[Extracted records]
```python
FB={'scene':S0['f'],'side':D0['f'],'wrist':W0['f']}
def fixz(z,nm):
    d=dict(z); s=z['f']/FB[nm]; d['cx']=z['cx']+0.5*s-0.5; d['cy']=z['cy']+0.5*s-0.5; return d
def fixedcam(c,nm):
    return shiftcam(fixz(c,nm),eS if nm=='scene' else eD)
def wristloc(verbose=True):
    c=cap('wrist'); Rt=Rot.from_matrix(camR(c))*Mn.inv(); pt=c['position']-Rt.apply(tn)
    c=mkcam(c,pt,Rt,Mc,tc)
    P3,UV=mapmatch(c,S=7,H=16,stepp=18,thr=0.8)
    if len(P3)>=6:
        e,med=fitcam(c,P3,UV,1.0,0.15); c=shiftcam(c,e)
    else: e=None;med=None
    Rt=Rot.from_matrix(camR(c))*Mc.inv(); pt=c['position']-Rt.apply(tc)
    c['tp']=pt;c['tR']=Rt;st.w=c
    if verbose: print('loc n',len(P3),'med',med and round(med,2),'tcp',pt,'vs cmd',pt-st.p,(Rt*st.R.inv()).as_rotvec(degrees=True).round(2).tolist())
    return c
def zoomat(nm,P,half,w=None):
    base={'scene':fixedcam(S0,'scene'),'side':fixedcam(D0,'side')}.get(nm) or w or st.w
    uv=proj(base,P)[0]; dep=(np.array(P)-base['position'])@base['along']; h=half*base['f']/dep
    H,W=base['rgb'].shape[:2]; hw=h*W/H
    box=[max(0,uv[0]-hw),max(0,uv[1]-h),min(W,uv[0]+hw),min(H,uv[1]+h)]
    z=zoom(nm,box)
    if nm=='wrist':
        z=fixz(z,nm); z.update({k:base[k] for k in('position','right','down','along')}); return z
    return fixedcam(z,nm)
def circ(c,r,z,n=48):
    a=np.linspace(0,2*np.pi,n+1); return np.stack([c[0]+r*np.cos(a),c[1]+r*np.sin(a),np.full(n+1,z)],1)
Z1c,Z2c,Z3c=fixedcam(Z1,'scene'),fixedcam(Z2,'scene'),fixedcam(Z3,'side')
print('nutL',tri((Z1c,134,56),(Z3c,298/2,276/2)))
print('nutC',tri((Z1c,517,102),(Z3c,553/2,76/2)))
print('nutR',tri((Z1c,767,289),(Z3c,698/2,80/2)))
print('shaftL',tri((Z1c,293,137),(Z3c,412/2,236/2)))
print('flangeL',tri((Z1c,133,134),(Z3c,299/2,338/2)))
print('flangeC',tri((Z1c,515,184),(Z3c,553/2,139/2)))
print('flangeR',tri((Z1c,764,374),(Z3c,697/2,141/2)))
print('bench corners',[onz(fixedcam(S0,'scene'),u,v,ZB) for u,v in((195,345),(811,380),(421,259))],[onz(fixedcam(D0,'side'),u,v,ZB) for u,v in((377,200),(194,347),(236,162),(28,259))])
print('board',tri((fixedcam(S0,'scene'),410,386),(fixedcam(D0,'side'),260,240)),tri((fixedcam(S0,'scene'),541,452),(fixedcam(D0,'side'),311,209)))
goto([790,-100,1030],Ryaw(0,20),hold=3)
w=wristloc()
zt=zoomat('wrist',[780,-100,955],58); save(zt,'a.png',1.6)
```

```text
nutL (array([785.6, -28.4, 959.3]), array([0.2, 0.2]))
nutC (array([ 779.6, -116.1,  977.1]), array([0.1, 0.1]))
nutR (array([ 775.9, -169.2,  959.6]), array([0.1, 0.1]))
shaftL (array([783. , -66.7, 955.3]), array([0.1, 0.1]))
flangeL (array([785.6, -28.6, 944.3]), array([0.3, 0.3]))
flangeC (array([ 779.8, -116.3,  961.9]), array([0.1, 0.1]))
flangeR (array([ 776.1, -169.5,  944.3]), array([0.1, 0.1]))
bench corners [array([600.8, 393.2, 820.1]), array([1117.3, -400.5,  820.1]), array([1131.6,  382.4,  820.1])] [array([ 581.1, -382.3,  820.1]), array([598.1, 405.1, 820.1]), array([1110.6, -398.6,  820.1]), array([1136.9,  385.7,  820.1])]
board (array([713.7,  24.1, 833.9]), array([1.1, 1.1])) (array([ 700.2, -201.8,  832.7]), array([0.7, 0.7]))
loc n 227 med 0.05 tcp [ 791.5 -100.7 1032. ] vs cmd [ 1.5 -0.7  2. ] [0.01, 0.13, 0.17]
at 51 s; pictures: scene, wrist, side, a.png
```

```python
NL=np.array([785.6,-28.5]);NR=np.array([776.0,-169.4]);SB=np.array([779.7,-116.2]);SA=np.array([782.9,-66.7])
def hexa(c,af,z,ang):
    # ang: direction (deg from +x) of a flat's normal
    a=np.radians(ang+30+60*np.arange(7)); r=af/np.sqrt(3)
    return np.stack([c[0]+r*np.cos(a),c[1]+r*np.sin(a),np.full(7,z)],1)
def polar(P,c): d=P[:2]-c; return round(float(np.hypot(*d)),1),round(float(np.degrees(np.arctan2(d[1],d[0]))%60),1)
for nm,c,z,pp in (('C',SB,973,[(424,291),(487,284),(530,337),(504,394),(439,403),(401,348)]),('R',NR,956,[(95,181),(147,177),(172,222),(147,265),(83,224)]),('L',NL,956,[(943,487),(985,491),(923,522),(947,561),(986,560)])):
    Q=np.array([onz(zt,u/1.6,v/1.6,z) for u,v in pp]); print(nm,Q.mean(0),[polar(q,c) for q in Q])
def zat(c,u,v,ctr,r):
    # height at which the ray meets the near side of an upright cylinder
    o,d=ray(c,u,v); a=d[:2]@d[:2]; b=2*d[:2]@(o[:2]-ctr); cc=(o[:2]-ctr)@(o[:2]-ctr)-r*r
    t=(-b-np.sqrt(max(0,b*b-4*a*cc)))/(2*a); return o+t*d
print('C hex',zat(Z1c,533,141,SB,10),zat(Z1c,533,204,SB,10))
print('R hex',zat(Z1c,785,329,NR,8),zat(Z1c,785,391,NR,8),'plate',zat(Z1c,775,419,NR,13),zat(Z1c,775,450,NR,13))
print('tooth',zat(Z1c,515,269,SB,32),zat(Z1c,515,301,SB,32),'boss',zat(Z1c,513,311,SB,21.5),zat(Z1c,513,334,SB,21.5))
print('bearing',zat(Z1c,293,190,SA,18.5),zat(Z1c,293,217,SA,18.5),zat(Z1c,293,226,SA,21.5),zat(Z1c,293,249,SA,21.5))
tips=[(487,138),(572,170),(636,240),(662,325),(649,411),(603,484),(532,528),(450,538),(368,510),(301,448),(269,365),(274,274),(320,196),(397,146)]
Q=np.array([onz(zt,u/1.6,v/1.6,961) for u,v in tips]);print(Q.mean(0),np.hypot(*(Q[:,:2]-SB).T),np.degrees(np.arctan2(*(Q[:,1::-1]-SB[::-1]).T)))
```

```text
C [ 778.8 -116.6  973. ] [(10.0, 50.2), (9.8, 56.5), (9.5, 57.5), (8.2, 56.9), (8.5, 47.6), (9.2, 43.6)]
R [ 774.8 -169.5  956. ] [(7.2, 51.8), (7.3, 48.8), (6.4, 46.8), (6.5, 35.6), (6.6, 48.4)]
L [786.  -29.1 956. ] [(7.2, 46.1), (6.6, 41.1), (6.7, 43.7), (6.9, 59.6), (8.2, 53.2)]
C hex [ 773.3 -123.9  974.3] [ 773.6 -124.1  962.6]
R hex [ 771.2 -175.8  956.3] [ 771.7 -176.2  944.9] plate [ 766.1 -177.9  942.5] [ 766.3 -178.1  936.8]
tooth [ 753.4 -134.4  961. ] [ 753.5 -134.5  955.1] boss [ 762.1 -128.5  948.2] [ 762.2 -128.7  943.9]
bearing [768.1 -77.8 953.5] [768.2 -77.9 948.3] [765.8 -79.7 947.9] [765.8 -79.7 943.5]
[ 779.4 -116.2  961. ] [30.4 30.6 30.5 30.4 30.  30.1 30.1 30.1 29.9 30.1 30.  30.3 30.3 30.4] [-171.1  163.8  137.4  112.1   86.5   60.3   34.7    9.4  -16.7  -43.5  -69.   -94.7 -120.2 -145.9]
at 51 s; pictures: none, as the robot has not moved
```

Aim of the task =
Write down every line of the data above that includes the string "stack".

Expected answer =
    a=np.linspace(0,2*np.pi,n+1); return np.stack([c[0]+r*np.cos(a),c[1]+r*np.sin(a),np.full(n+1,z)],1)
    return np.stack([c[0]+r*np.cos(a),c[1]+r*np.sin(a),np.full(7,z)],1)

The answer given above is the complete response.